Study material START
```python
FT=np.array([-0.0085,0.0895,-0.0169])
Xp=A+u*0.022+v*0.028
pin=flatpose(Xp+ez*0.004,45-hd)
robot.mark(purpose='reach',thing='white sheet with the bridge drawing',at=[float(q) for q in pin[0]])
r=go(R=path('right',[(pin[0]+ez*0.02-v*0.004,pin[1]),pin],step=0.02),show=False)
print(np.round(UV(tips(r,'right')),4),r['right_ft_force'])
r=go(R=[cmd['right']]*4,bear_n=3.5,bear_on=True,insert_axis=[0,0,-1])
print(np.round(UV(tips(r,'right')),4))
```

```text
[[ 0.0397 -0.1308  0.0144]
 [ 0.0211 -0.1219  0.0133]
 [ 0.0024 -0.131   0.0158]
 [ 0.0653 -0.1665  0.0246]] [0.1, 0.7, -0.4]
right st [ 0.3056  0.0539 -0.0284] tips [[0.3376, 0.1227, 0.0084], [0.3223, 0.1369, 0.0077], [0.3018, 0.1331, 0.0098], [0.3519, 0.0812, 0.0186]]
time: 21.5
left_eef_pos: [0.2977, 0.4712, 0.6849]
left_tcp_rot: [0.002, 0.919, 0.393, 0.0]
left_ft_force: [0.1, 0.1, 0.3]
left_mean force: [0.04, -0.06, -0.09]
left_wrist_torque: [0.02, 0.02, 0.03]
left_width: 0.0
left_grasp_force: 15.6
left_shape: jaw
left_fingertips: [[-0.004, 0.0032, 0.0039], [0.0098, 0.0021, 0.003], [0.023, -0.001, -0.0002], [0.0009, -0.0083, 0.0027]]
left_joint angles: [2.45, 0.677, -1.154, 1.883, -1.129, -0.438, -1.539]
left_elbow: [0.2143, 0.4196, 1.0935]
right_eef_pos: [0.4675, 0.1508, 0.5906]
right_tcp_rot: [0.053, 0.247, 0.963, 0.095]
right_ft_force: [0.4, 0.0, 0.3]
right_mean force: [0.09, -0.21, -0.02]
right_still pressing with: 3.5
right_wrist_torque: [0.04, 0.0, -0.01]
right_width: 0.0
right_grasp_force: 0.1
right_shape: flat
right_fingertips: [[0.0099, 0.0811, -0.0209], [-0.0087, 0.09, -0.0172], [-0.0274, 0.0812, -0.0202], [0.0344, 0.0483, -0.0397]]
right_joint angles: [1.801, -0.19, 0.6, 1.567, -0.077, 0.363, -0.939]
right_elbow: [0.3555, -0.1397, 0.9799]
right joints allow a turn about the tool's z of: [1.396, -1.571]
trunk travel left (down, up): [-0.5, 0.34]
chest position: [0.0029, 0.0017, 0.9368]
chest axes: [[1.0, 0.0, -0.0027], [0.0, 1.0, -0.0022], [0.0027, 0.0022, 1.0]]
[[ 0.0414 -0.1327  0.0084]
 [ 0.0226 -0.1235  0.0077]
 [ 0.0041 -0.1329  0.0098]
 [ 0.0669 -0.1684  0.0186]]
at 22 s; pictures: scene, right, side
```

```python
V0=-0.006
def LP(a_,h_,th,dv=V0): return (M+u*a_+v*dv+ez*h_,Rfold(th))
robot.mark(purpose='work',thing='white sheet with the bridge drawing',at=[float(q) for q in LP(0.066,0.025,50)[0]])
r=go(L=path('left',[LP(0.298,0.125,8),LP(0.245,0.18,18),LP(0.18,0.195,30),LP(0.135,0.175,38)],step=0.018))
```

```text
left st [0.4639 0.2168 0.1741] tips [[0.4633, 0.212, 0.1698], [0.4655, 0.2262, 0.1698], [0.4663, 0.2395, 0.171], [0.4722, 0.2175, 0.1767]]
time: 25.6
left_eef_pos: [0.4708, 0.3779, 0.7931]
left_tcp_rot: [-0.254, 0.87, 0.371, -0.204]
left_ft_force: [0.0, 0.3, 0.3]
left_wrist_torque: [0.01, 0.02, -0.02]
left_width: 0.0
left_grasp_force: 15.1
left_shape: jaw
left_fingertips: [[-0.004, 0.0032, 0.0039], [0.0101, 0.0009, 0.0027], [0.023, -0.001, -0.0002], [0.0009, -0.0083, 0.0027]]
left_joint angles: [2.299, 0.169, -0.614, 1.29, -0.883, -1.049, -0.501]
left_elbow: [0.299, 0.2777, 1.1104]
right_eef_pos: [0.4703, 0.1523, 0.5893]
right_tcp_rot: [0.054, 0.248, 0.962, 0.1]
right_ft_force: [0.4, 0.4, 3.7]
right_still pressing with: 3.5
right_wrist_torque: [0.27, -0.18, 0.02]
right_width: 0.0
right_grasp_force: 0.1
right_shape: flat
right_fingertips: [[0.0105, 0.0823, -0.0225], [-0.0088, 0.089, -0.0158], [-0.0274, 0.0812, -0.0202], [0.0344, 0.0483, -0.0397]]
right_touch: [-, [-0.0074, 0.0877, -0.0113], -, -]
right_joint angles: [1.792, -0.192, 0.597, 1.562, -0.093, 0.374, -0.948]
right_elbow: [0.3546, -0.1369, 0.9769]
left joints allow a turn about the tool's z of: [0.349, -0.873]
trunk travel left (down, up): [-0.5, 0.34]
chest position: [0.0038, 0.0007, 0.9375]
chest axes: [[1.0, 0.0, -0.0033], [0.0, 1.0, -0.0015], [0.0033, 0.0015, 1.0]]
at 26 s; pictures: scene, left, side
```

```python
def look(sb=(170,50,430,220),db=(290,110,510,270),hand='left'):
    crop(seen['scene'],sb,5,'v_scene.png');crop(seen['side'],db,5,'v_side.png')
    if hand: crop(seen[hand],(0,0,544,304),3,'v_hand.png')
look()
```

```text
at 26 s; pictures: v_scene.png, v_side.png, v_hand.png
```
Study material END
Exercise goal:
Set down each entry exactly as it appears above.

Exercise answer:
```python
FT=np.array([-0.0085,0.0895,-0.0169])
Xp=A+u*0.022+v*0.028
pin=flatpose(Xp+ez*0.004,45-hd)
robot.mark(purpose='reach',thing='white sheet with the bridge drawing',at=[float(q) for q in pin[0]])
r=go(R=path('right',[(pin[0]+ez*0.02-v*0.004,pin[1]),pin],step=0.02),show=False)
print(np.round(UV(tips(r,'right')),4),r['right_ft_force'])
r=go(R=[cmd['right']]*4,bear_n=3.5,bear_on=True,insert_axis=[0,0,-1])
print(np.round(UV(tips(r,'right')),4))
```

```text
[[ 0.0397 -0.1308  0.0144]
 [ 0.0211 -0.1219  0.0133]
 [ 0.0024 -0.131   0.0158]
 [ 0.0653 -0.1665  0.0246]] [0.1, 0.7, -0.4]
right st [ 0.3056  0.0539 -0.0284] tips [[0.3376, 0.1227, 0.0084], [0.3223, 0.1369, 0.0077], [0.3018, 0.1331, 0.0098], [0.3519, 0.0812, 0.0186]]
time: 21.5
left_eef_pos: [0.2977, 0.4712, 0.6849]
left_tcp_rot: [0.002, 0.919, 0.393, 0.0]
left_ft_force: [0.1, 0.1, 0.3]
left_mean force: [0.04, -0.06, -0.09]
left_wrist_torque: [0.02, 0.02, 0.03]
left_width: 0.0
left_grasp_force: 15.6
left_shape: jaw
left_fingertips: [[-0.004, 0.0032, 0.0039], [0.0098, 0.0021, 0.003], [0.023, -0.001, -0.0002], [0.0009, -0.0083, 0.0027]]
left_joint angles: [2.45, 0.677, -1.154, 1.883, -1.129, -0.438, -1.539]
left_elbow: [0.2143, 0.4196, 1.0935]
right_eef_pos: [0.4675, 0.1508, 0.5906]
right_tcp_rot: [0.053, 0.247, 0.963, 0.095]
right_ft_force: [0.4, 0.0, 0.3]
right_mean force: [0.09, -0.21, -0.02]
right_still pressing with: 3.5
right_wrist_torque: [0.04, 0.0, -0.01]
right_width: 0.0
right_grasp_force: 0.1
right_shape: flat
right_fingertips: [[0.0099, 0.0811, -0.0209], [-0.0087, 0.09, -0.0172], [-0.0274, 0.0812, -0.0202], [0.0344, 0.0483, -0.0397]]
right_joint angles: [1.801, -0.19, 0.6, 1.567, -0.077, 0.363, -0.939]
right_elbow: [0.3555, -0.1397, 0.9799]
right joints allow a turn about the tool's z of: [1.396, -1.571]
trunk travel left (down, up): [-0.5, 0.34]
chest position: [0.0029, 0.0017, 0.9368]
chest axes: [[1.0, 0.0, -0.0027], [0.0, 1.0, -0.0022], [0.0027, 0.0022, 1.0]]
[[ 0.0414 -0.1327  0.0084]
 [ 0.0226 -0.1235  0.0077]
 [ 0.0041 -0.1329  0.0098]
 [ 0.0669 -0.1684  0.0186]]
at 22 s; pictures: scene, right, side
```

```python
V0=-0.006
def LP(a_,h_,th,dv=V0): return (M+u*a_+v*dv+ez*h_,Rfold(th))
robot.mark(purpose='work',thing='white sheet with the bridge drawing',at=[float(q) for q in LP(0.066,0.025,50)[0]])
r=go(L=path('left',[LP(0.298,0.125,8),LP(0.245,0.18,18),LP(0.18,0.195,30),LP(0.135,0.175,38)],step=0.018))
```

```text
left st [0.4639 0.2168 0.1741] tips [[0.4633, 0.212, 0.1698], [0.4655, 0.2262, 0.1698], [0.4663, 0.2395, 0.171], [0.4722, 0.2175, 0.1767]]
time: 25.6
left_eef_pos: [0.4708, 0.3779, 0.7931]
left_tcp_rot: [-0.254, 0.87, 0.371, -0.204]
left_ft_force: [0.0, 0.3, 0.3]
left_wrist_torque: [0.01, 0.02, -0.02]
left_width: 0.0
left_grasp_force: 15.1
left_shape: jaw
left_fingertips: [[-0.004, 0.0032, 0.0039], [0.0101, 0.0009, 0.0027], [0.023, -0.001, -0.0002], [0.0009, -0.0083, 0.0027]]
left_joint angles: [2.299, 0.169, -0.614, 1.29, -0.883, -1.049, -0.501]
left_elbow: [0.299, 0.2777, 1.1104]
right_eef_pos: [0.4703, 0.1523, 0.5893]
right_tcp_rot: [0.054, 0.248, 0.962, 0.1]
right_ft_force: [0.4, 0.4, 3.7]
right_still pressing with: 3.5
right_wrist_torque: [0.27, -0.18, 0.02]
right_width: 0.0
right_grasp_force: 0.1
right_shape: flat
right_fingertips: [[0.0105, 0.0823, -0.0225], [-0.0088, 0.089, -0.0158], [-0.0274, 0.0812, -0.0202], [0.0344, 0.0483, -0.0397]]
right_touch: [-, [-0.0074, 0.0877, -0.0113], -, -]
right_joint angles: [1.792, -0.192, 0.597, 1.562, -0.093, 0.374, -0.948]
right_elbow: [0.3546, -0.1369, 0.9769]
left joints allow a turn about the tool's z of: [0.349, -0.873]
trunk travel left (down, up): [-0.5, 0.34]
chest position: [0.0038, 0.0007, 0.9375]
chest axes: [[1.0, 0.0, -0.0033], [0.0, 1.0, -0.0015], [0.0033, 0.0015, 1.0]]
at 26 s; pictures: scene, left, side
```

```python
def look(sb=(170,50,430,220),db=(290,110,510,270),hand='left'):
    crop(seen['scene'],sb,5,'v_scene.png');crop(seen['side'],db,5,'v_side.png')
    if hand: crop(seen[hand],(0,0,544,304),3,'v_hand.png')
look()
```

```text
at 26 s; pictures: v_scene.png, v_side.png, v_hand.png
```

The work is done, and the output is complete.